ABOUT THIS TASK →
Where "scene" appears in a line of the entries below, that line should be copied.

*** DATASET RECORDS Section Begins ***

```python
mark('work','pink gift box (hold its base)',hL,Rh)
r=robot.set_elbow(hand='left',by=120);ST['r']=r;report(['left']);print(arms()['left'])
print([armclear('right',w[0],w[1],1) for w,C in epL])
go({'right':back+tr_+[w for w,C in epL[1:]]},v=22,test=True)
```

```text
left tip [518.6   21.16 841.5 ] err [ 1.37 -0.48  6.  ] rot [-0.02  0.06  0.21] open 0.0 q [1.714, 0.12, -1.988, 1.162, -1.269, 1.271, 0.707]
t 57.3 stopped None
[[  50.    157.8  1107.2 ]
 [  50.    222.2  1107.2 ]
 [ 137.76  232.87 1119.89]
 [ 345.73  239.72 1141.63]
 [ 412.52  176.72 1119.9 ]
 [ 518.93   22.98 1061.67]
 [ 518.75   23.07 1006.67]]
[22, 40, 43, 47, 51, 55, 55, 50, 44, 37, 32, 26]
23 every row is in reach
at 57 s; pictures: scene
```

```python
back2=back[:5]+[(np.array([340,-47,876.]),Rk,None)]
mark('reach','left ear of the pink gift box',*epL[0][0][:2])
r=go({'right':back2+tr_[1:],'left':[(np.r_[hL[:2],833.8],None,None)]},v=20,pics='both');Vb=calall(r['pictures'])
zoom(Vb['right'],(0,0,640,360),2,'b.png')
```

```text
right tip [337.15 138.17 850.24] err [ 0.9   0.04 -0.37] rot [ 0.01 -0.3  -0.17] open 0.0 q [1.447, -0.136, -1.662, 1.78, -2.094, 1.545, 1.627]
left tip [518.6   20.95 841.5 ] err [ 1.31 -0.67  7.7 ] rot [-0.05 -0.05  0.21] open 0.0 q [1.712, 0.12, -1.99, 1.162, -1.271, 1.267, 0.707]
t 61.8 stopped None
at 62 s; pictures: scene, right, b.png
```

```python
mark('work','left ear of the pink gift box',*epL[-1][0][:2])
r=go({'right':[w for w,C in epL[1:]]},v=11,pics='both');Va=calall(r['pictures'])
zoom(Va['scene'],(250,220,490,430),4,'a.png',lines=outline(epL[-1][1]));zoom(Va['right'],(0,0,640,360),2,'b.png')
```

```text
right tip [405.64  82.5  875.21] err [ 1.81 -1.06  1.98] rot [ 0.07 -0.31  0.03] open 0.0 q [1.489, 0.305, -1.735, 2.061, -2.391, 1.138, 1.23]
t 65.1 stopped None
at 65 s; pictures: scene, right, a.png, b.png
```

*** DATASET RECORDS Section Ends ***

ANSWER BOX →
at 57 s; pictures: scene
at 62 s; pictures: scene, right, b.png
zoom(Va['scene'],(250,220,490,430),4,'a.png',lines=outline(epL[-1][1]));zoom(Va['right'],(0,0,640,360),2,'b.png')
at 65 s; pictures: scene, right, a.png, b.png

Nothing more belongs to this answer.